Rückenzentrum Hamburg: Diagnostik, Therapie, Prävention
Zurück zur Übersicht

Morbus Bechterew (Spondylitis ankylosans)

Was ist Morbus Bechterew (Spondylitis ankylosans)?

Die Spondylitis ankylosans oder besser bekannt als Morbus Bechterew ist eine Erkrankung aus dem rheumatologischen Formenkreis. Die chronisch entzündliche Erkrankung geht mit Schmerzen und Versteifungen von Gelenken einher. Betroffen sind besonders die Brust- und Lendenwirbelsäule sowie die Kreuz-Darmbeingelenke (ISG). Es handelt sich um eine Autoimmunerkrankung.

Wie macht sich Morbus Bechterew bemerkbar?

Bei Morbus Bechterew kommt es zu entzündlichen Veränderungen und einer langsam fortschreitenden Versteifung der betroffenen Gelenke. Typisch ist eine morgendliche Steifheit, welche sich im Laufe des Tages durch Bewegung bessert. Zudem kann es zu schmerzhaften Entzündungen von Sehnenansätzen wie etwa an der Plantaraponeurose (Sehnenplatte der Fußsohle) kommen. Der Krankheitsverlauf kann sehr unterschiedlich sein und von Symptomen wie leichten Schmerzen und einer morgendlichen Steifheit bis hin zu einer kompletten Einsteifung der Wirbelsäule reichen.

Wie wird Morbus Bechterew diagnostiziert?

Von den ersten Symptomen bis zum Erkennen des Morbus Bechterew vergehen oft viele Jahre. Neben den typischen Symptomen führen Blutuntersuchungen und Röntgenaufnahmen, auf denen sich die typischen Veränderungen  an den Kreuzdarmbeingelenken und an der Wirbelsäule zeigen, zu der Diagnose.

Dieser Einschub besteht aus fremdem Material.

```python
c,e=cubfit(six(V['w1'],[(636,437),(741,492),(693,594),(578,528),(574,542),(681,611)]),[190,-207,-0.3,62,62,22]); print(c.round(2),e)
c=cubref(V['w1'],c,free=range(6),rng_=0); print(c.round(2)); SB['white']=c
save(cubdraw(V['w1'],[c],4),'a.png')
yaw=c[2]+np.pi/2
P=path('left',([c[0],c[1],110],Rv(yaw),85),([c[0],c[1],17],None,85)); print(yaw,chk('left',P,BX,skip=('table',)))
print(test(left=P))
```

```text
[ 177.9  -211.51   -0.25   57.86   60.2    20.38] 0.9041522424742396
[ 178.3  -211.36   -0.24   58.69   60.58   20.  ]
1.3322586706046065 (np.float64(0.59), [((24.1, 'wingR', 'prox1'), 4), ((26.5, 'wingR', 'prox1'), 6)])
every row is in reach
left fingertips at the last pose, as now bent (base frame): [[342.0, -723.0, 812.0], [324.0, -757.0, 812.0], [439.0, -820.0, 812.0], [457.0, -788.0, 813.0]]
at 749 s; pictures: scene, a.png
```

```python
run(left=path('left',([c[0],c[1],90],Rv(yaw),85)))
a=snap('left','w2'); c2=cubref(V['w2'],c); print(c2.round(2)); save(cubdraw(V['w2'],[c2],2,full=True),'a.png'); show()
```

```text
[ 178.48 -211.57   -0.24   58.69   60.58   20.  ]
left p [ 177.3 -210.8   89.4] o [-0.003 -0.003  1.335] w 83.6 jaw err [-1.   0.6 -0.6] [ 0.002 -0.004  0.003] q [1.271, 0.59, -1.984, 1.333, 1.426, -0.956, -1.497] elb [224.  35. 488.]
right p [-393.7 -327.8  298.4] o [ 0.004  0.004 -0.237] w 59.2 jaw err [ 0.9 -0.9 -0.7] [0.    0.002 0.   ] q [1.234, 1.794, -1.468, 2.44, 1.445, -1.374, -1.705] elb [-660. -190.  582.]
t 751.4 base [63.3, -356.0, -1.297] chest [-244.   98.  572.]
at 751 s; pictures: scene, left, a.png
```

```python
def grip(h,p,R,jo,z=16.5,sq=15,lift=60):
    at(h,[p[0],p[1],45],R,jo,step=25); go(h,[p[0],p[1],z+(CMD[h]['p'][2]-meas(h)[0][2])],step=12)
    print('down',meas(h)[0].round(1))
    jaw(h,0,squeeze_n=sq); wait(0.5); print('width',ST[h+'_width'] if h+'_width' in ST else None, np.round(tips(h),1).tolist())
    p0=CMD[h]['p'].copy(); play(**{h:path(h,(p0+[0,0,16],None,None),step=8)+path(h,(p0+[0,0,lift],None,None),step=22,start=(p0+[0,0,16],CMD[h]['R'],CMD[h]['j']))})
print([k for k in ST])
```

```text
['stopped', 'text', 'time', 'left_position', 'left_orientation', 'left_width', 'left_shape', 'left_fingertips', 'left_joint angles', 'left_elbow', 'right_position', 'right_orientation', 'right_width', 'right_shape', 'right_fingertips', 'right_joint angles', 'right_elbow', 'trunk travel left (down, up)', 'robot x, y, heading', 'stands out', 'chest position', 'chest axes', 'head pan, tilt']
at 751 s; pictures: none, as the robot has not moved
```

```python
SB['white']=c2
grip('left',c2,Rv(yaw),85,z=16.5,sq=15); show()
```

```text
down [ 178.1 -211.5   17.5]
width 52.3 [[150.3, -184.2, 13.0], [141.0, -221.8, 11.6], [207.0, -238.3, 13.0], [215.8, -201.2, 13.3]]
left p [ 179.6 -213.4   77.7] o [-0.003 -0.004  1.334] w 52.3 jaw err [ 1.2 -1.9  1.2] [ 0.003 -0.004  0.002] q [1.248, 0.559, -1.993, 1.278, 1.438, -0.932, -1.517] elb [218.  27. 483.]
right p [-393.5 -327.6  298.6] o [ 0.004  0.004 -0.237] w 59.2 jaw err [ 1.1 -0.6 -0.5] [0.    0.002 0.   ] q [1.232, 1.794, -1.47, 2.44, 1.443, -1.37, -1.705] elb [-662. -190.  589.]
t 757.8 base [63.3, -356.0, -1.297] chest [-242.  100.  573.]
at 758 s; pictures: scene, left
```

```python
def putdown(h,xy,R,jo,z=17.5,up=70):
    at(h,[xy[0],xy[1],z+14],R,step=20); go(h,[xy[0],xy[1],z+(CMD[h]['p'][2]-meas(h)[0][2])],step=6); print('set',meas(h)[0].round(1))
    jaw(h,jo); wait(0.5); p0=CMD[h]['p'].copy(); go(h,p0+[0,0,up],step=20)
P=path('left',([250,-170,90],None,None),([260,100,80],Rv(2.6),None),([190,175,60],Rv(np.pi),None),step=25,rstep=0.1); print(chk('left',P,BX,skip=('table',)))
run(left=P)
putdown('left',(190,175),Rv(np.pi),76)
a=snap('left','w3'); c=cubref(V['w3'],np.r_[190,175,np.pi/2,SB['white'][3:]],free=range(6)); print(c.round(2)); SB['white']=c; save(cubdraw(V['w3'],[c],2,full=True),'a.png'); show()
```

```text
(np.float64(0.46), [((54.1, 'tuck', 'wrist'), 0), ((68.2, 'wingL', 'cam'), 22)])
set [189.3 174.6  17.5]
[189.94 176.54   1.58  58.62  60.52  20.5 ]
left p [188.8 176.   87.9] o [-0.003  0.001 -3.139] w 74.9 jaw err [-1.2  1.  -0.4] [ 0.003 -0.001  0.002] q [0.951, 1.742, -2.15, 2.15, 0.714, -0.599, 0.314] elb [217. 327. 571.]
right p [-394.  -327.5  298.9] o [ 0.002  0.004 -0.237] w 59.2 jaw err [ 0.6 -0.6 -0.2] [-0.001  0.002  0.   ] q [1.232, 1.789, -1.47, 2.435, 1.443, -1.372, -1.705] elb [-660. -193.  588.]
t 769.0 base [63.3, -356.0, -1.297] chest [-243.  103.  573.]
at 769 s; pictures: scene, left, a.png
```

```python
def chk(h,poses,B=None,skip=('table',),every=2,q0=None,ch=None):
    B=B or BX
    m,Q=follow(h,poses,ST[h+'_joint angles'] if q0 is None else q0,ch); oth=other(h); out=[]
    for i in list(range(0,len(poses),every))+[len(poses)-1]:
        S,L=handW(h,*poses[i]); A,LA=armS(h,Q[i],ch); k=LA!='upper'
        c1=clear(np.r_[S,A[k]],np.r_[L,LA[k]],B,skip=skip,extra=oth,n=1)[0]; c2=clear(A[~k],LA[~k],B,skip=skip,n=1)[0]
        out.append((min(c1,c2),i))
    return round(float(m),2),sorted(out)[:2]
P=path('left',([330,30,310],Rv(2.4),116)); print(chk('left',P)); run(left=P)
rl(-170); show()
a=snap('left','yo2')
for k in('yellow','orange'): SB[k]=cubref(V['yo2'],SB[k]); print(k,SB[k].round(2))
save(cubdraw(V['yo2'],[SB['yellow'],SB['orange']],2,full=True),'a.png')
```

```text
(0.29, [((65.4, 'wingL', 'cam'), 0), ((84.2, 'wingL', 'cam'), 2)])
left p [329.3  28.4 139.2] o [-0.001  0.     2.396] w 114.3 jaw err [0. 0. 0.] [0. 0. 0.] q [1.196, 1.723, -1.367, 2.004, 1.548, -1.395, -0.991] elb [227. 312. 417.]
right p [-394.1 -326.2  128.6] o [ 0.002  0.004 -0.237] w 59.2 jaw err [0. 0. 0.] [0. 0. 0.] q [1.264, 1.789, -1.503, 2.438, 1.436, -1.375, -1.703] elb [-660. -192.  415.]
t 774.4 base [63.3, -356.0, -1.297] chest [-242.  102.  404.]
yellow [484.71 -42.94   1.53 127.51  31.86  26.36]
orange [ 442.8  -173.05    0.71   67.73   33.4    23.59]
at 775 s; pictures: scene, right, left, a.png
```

Wie wird Morbus Bechterew behandelt?

Morbus Bechterew wird mit  entzündungshemmenden Medikamenten wie zum Beispiel Diclofenac behandelt. Zudem können neuartige spezifische Medikamente, so genannte Biologicals, eingesetzt werden.

Besonders wichtig ist es, bei Morbus Bechterew durch Krankengymnastik, wie sie im Rückenzentrum Am Michel durchgeführt wird, die Beweglichkeit der Wirbelsäule und der peripheren Gelenke zu erhalten. Auch regelmäßiger Sport ist den Patienten zum Erhalt der Bewegungsfähigkeit anzuraten. Bei stark ausgeprägten Krankheitsverläufen mit massiven Fehlhaltungen besteht zudem die Möglichkeit, aufrichtende und versteifende Operation an der Wirbelsäule durchzuführen. Eine Operation kann auch nötig werden, wenn es zu Brüchen an der Wirbelsäule kommt, welche durch die verminderte Beweglichkeit in Folge der Erkrankung bedingt sein können.